Analysis: Three IT Procurement Problems Worth Solving

Singkham/Shutterstock.com

If agencies want to tap the expertise of innovative tech startups, they have to fix the process for doing business with them.

The arduous process that small technology vendors must go through in order to contract with government agencies is preventing government innovation when we need it most. As the CEO of 12-person tech firm that recently went through the process, I have experienced this first hand.

While a partnership with the federal government is unusual for a company of our size, we got lucky. We were introduced early on to an internal advocate who saw the value of our solution to transform paper backlogs into digital data at the Food and Drug Administration -- performing weeks of manual entry in hours to update a critical drug safety database. As we learned, even with a strong advocate, the procurement hurdles were significant. After getting proof of concept in two short weeks, it took two more months to prepare the paperwork for a security authorization to operate (ATO) and five months for a stop-gap contract. Even after clearing the original paper jam, we are without a contract to handle the additional demand that is now flooding our way.

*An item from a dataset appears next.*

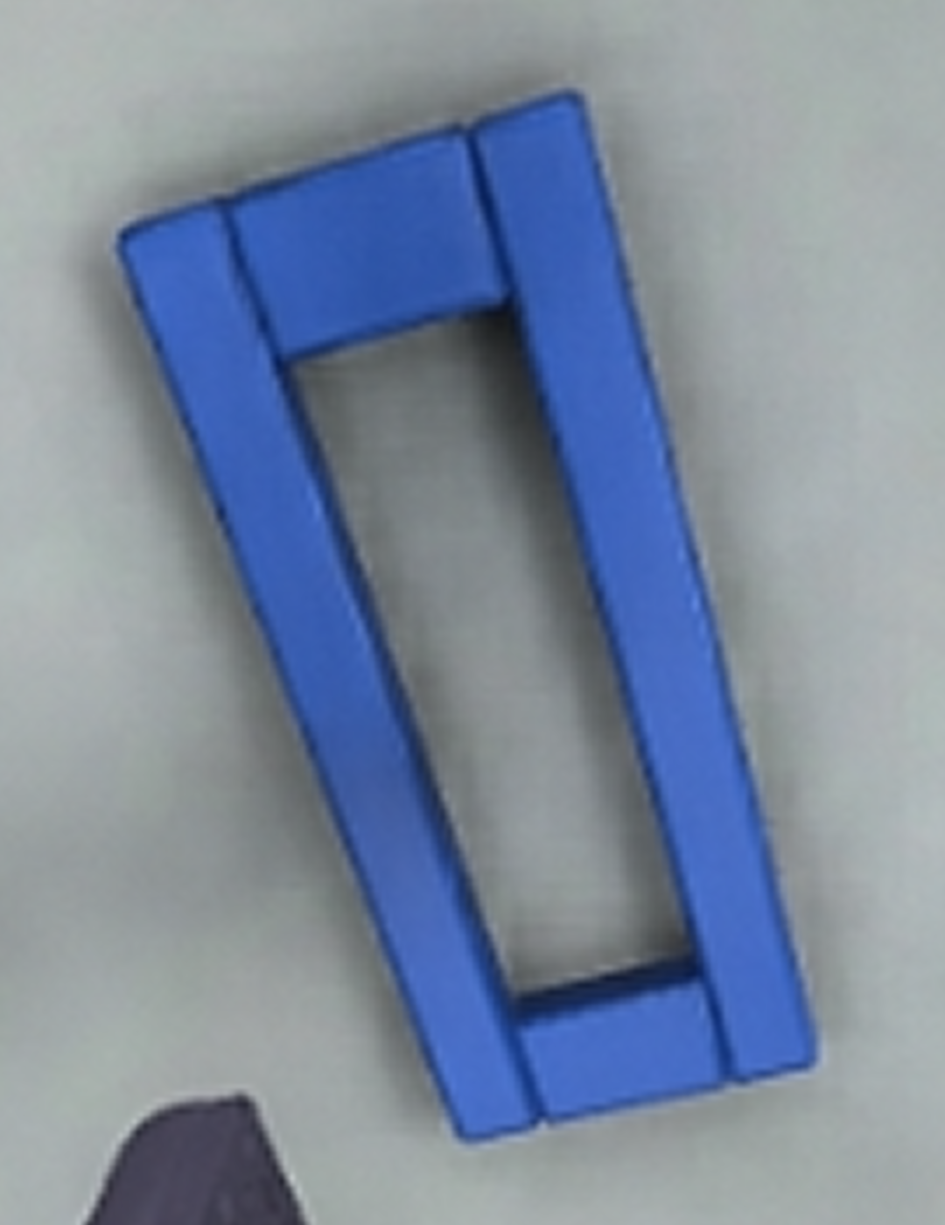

So where should government begin when thinking about how to streamline the process? Here are three observations:

  1. Security review is confusing and cumbersome: Our journey began with security.  We never questioned the value of a thorough review and jumped on the opportunity by crafting a 500+ page security plan according to the FedRAMP template -- getting in line behind other cloud-based companies hoping to complete their clearance by June 2014. After a process that required us to use significant resources from our small team, we discovered that we didn't need to be in that line, but in another one. Even now, no one can really tell us what line we are supposed to be in, creating ongoing confusion.
  2. Complex contracting offers no simple path for a relatively small project: Because of the relative urgency of the paper-jam (reducing the backlog was needed to more quickly identify adverse drug interactions), speed was of the essence in the contracting phase. The best available option was to subcontract with the existing prime contractor, a business process outsourcer we had competed against to win the business and whose services Captricity was in part replacing. While this option was suboptimal for all parties involved, under the current contracting practices, this was the only available path forward. The contracting process continues to be a challenge for us, even after the delivery of a project hailed as a significant innovation for the FDA.
  3. Existing procurement models don’t work for new technologies: Despite our success, and despite many other groups within the agency wanting to use our services, we remain challenged by the lack of a contracting vehicle that can procure software-as-a-service (SaaS) as a subscription. The fact that our solution lives on top of Amazon Web Services, an approved vendor familiar to federal agencies, helps validate us and move the conversation forward. But even with that boost, we are aware we fall outside of the mainstream of government procurement processes. We look forward to a time when the government will be able to easily procure cost-effective, innovative and scalable solutions on demand.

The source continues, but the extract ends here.